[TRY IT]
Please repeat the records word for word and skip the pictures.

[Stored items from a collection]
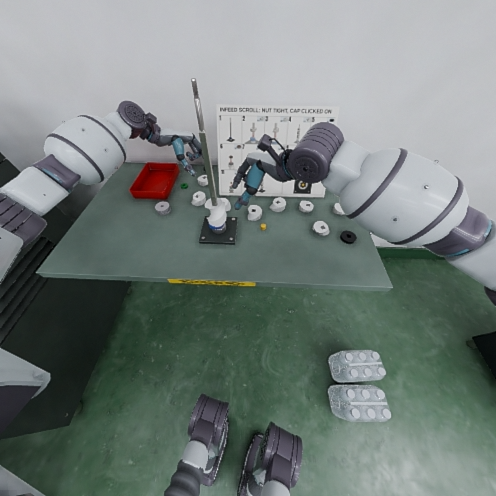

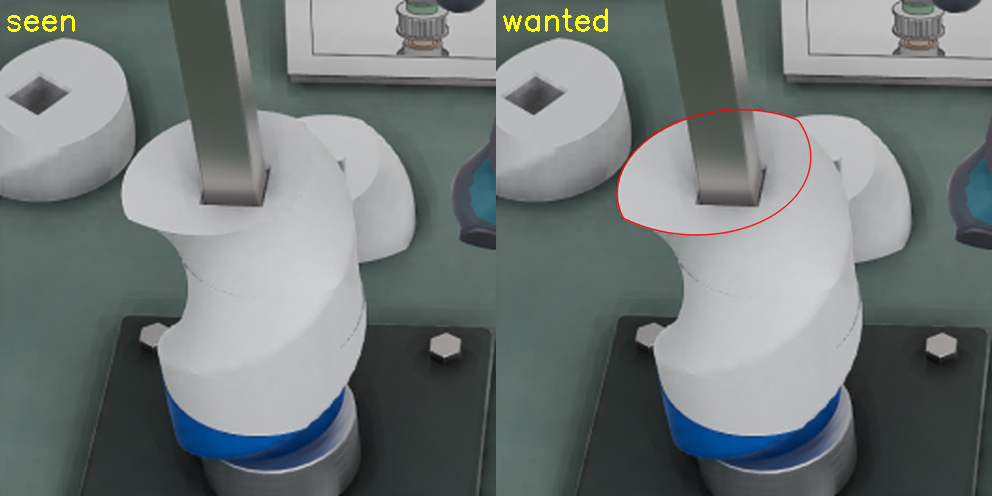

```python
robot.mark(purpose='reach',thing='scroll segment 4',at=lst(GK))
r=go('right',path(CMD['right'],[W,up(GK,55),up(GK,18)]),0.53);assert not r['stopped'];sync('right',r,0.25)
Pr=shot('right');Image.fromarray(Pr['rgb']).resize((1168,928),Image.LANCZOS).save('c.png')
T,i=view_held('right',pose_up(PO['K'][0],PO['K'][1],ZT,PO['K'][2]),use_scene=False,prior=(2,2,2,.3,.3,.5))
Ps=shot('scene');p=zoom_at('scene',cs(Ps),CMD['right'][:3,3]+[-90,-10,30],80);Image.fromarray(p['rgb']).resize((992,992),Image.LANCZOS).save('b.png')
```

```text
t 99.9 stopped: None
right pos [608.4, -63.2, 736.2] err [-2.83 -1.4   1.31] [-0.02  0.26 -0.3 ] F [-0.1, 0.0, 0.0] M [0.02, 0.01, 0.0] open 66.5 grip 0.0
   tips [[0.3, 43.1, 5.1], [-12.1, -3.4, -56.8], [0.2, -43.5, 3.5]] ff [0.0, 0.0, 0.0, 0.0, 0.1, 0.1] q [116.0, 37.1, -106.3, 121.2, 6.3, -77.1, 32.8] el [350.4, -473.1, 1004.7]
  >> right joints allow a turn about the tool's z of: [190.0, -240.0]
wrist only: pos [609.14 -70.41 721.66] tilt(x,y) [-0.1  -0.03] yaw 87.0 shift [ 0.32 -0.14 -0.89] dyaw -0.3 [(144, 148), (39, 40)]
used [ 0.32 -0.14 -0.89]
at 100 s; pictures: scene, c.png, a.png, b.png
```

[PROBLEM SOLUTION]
```python
robot.mark(purpose='reach',thing='scroll segment 4',at=lst(GK))
r=go('right',path(CMD['right'],[W,up(GK,55),up(GK,18)]),0.53);assert not r['stopped'];sync('right',r,0.25)
Pr=shot('right');Image.fromarray(Pr['rgb']).resize((1168,928),Image.LANCZOS).save('c.png')
T,i=view_held('right',pose_up(PO['K'][0],PO['K'][1],ZT,PO['K'][2]),use_scene=False,prior=(2,2,2,.3,.3,.5))
Ps=shot('scene');p=zoom_at('scene',cs(Ps),CMD['right'][:3,3]+[-90,-10,30],80);Image.fromarray(p['rgb']).resize((992,992),Image.LANCZOS).save('b.png')
```

```text
t 99.9 stopped: None
right pos [608.4, -63.2, 736.2] err [-2.83 -1.4   1.31] [-0.02  0.26 -0.3 ] F [-0.1, 0.0, 0.0] M [0.02, 0.01, 0.0] open 66.5 grip 0.0
   tips [[0.3, 43.1, 5.1], [-12.1, -3.4, -56.8], [0.2, -43.5, 3.5]] ff [0.0, 0.0, 0.0, 0.0, 0.1, 0.1] q [116.0, 37.1, -106.3, 121.2, 6.3, -77.1, 32.8] el [350.4, -473.1, 1004.7]
  >> right joints allow a turn about the tool's z of: [190.0, -240.0]
wrist only: pos [609.14 -70.41 721.66] tilt(x,y) [-0.1  -0.03] yaw 87.0 shift [ 0.32 -0.14 -0.89] dyaw -0.3 [(144, 148), (39, 40)]
used [ 0.32 -0.14 -0.89]
at 100 s; pictures: scene, c.png, a.png, b.png
```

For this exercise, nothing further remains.